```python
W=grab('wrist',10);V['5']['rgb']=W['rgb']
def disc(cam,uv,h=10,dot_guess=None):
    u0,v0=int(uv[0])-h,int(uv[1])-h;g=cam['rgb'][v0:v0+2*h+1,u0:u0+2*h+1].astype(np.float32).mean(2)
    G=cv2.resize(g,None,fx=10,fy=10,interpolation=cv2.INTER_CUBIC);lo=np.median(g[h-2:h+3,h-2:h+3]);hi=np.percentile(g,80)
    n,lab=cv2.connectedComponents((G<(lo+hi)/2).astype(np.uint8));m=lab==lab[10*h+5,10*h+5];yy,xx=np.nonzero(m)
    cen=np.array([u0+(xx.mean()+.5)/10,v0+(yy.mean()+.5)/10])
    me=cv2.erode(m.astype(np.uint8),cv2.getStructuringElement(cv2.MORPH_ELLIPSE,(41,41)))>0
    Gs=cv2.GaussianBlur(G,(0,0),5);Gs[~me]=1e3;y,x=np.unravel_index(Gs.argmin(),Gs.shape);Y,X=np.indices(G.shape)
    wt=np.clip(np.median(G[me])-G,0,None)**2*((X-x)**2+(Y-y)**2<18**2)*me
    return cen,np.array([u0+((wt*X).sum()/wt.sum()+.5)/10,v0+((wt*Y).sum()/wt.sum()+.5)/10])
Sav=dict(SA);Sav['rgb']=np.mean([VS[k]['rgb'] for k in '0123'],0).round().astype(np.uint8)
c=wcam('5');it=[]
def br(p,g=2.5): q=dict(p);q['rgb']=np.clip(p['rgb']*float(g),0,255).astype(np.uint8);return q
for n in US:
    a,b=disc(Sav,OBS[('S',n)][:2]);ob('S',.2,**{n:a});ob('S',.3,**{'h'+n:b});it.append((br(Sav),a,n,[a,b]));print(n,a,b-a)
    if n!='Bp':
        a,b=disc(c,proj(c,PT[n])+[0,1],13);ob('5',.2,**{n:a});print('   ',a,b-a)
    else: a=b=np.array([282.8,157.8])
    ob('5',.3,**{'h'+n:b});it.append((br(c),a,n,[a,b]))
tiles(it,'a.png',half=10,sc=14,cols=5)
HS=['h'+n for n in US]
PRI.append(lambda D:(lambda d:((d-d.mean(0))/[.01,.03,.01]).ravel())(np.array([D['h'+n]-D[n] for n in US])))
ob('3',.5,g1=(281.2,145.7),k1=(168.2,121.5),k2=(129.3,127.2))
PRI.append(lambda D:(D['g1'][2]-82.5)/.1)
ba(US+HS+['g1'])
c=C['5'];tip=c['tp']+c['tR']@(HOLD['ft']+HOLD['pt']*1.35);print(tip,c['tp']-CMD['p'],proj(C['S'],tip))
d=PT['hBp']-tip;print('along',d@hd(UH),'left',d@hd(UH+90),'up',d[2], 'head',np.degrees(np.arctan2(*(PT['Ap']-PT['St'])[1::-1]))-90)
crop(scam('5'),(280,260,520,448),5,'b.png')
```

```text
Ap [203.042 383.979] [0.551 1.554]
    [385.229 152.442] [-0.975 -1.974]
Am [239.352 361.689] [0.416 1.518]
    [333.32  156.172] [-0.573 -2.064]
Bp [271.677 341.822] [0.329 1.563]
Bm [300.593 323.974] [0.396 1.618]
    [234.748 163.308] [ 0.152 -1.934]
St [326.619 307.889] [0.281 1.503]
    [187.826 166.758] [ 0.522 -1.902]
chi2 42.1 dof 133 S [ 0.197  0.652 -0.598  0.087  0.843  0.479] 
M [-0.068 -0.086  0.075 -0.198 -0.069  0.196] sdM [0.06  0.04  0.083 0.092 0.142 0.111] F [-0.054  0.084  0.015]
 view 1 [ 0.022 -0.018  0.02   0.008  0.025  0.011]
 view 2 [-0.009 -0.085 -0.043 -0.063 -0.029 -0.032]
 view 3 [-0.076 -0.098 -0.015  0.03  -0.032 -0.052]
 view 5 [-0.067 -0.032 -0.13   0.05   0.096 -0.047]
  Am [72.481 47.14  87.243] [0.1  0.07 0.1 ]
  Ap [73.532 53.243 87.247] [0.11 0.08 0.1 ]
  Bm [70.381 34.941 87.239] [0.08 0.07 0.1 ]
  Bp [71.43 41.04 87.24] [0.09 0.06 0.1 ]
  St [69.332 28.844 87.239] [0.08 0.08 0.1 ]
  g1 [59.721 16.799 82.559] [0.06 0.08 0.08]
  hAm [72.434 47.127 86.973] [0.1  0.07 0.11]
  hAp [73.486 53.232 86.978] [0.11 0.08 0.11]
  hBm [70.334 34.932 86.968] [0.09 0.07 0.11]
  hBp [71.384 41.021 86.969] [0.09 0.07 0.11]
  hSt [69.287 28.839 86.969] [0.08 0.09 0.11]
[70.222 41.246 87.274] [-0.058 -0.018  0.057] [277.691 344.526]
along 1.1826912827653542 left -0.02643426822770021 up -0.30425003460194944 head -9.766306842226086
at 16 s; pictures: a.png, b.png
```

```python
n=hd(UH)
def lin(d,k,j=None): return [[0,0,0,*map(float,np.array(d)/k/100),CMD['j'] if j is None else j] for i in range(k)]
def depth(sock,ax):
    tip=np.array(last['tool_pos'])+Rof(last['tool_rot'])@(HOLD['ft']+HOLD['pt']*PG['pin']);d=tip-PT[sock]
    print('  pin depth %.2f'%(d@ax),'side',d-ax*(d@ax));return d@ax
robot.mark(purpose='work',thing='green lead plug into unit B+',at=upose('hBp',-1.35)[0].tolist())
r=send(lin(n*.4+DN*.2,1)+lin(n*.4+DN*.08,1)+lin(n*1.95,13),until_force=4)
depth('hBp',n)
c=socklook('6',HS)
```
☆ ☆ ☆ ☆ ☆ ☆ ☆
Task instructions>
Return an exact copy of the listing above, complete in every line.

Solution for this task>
```python
W=grab('wrist',10);V['5']['rgb']=W['rgb']
def disc(cam,uv,h=10,dot_guess=None):
    u0,v0=int(uv[0])-h,int(uv[1])-h;g=cam['rgb'][v0:v0+2*h+1,u0:u0+2*h+1].astype(np.float32).mean(2)
    G=cv2.resize(g,None,fx=10,fy=10,interpolation=cv2.INTER_CUBIC);lo=np.median(g[h-2:h+3,h-2:h+3]);hi=np.percentile(g,80)
    n,lab=cv2.connectedComponents((G<(lo+hi)/2).astype(np.uint8));m=lab==lab[10*h+5,10*h+5];yy,xx=np.nonzero(m)
    cen=np.array([u0+(xx.mean()+.5)/10,v0+(yy.mean()+.5)/10])
    me=cv2.erode(m.astype(np.uint8),cv2.getStructuringElement(cv2.MORPH_ELLIPSE,(41,41)))>0
    Gs=cv2.GaussianBlur(G,(0,0),5);Gs[~me]=1e3;y,x=np.unravel_index(Gs.argmin(),Gs.shape);Y,X=np.indices(G.shape)
    wt=np.clip(np.median(G[me])-G,0,None)**2*((X-x)**2+(Y-y)**2<18**2)*me
    return cen,np.array([u0+((wt*X).sum()/wt.sum()+.5)/10,v0+((wt*Y).sum()/wt.sum()+.5)/10])
Sav=dict(SA);Sav['rgb']=np.mean([VS[k]['rgb'] for k in '0123'],0).round().astype(np.uint8)
c=wcam('5');it=[]
def br(p,g=2.5): q=dict(p);q['rgb']=np.clip(p['rgb']*float(g),0,255).astype(np.uint8);return q
for n in US:
    a,b=disc(Sav,OBS[('S',n)][:2]);ob('S',.2,**{n:a});ob('S',.3,**{'h'+n:b});it.append((br(Sav),a,n,[a,b]));print(n,a,b-a)
    if n!='Bp':
        a,b=disc(c,proj(c,PT[n])+[0,1],13);ob('5',.2,**{n:a});print('   ',a,b-a)
    else: a=b=np.array([282.8,157.8])
    ob('5',.3,**{'h'+n:b});it.append((br(c),a,n,[a,b]))
tiles(it,'a.png',half=10,sc=14,cols=5)
HS=['h'+n for n in US]
PRI.append(lambda D:(lambda d:((d-d.mean(0))/[.01,.03,.01]).ravel())(np.array([D['h'+n]-D[n] for n in US])))
ob('3',.5,g1=(281.2,145.7),k1=(168.2,121.5),k2=(129.3,127.2))
PRI.append(lambda D:(D['g1'][2]-82.5)/.1)
ba(US+HS+['g1'])
c=C['5'];tip=c['tp']+c['tR']@(HOLD['ft']+HOLD['pt']*1.35);print(tip,c['tp']-CMD['p'],proj(C['S'],tip))
d=PT['hBp']-tip;print('along',d@hd(UH),'left',d@hd(UH+90),'up',d[2], 'head',np.degrees(np.arctan2(*(PT['Ap']-PT['St'])[1::-1]))-90)
crop(scam('5'),(280,260,520,448),5,'b.png')
```

```text
Ap [203.042 383.979] [0.551 1.554]
    [385.229 152.442] [-0.975 -1.974]
Am [239.352 361.689] [0.416 1.518]
    [333.32  156.172] [-0.573 -2.064]
Bp [271.677 341.822] [0.329 1.563]
Bm [300.593 323.974] [0.396 1.618]
    [234.748 163.308] [ 0.152 -1.934]
St [326.619 307.889] [0.281 1.503]
    [187.826 166.758] [ 0.522 -1.902]
chi2 42.1 dof 133 S [ 0.197  0.652 -0.598  0.087  0.843  0.479] 
M [-0.068 -0.086  0.075 -0.198 -0.069  0.196] sdM [0.06  0.04  0.083 0.092 0.142 0.111] F [-0.054  0.084  0.015]
 view 1 [ 0.022 -0.018  0.02   0.008  0.025  0.011]
 view 2 [-0.009 -0.085 -0.043 -0.063 -0.029 -0.032]
 view 3 [-0.076 -0.098 -0.015  0.03  -0.032 -0.052]
 view 5 [-0.067 -0.032 -0.13   0.05   0.096 -0.047]
  Am [72.481 47.14  87.243] [0.1  0.07 0.1 ]
  Ap [73.532 53.243 87.247] [0.11 0.08 0.1 ]
  Bm [70.381 34.941 87.239] [0.08 0.07 0.1 ]
  Bp [71.43 41.04 87.24] [0.09 0.06 0.1 ]
  St [69.332 28.844 87.239] [0.08 0.08 0.1 ]
  g1 [59.721 16.799 82.559] [0.06 0.08 0.08]
  hAm [72.434 47.127 86.973] [0.1  0.07 0.11]
  hAp [73.486 53.232 86.978] [0.11 0.08 0.11]
  hBm [70.334 34.932 86.968] [0.09 0.07 0.11]
  hBp [71.384 41.021 86.969] [0.09 0.07 0.11]
  hSt [69.287 28.839 86.969] [0.08 0.09 0.11]
[70.222 41.246 87.274] [-0.058 -0.018  0.057] [277.691 344.526]
along 1.1826912827653542 left -0.02643426822770021 up -0.30425003460194944 head -9.766306842226086
at 16 s; pictures: a.png, b.png
```

```python
n=hd(UH)
def lin(d,k,j=None): return [[0,0,0,*map(float,np.array(d)/k/100),CMD['j'] if j is None else j] for i in range(k)]
def depth(sock,ax):
    tip=np.array(last['tool_pos'])+Rof(last['tool_rot'])@(HOLD['ft']+HOLD['pt']*PG['pin']);d=tip-PT[sock]
    print('  pin depth %.2f'%(d@ax),'side',d-ax*(d@ax));return d@ax
robot.mark(purpose='work',thing='green lead plug into unit B+',at=upose('hBp',-1.35)[0].tolist())
r=send(lin(n*.4+DN*.2,1)+lin(n*.4+DN*.08,1)+lin(n*1.95,13),until_force=4)
depth('hBp',n)
c=socklook('6',HS)
```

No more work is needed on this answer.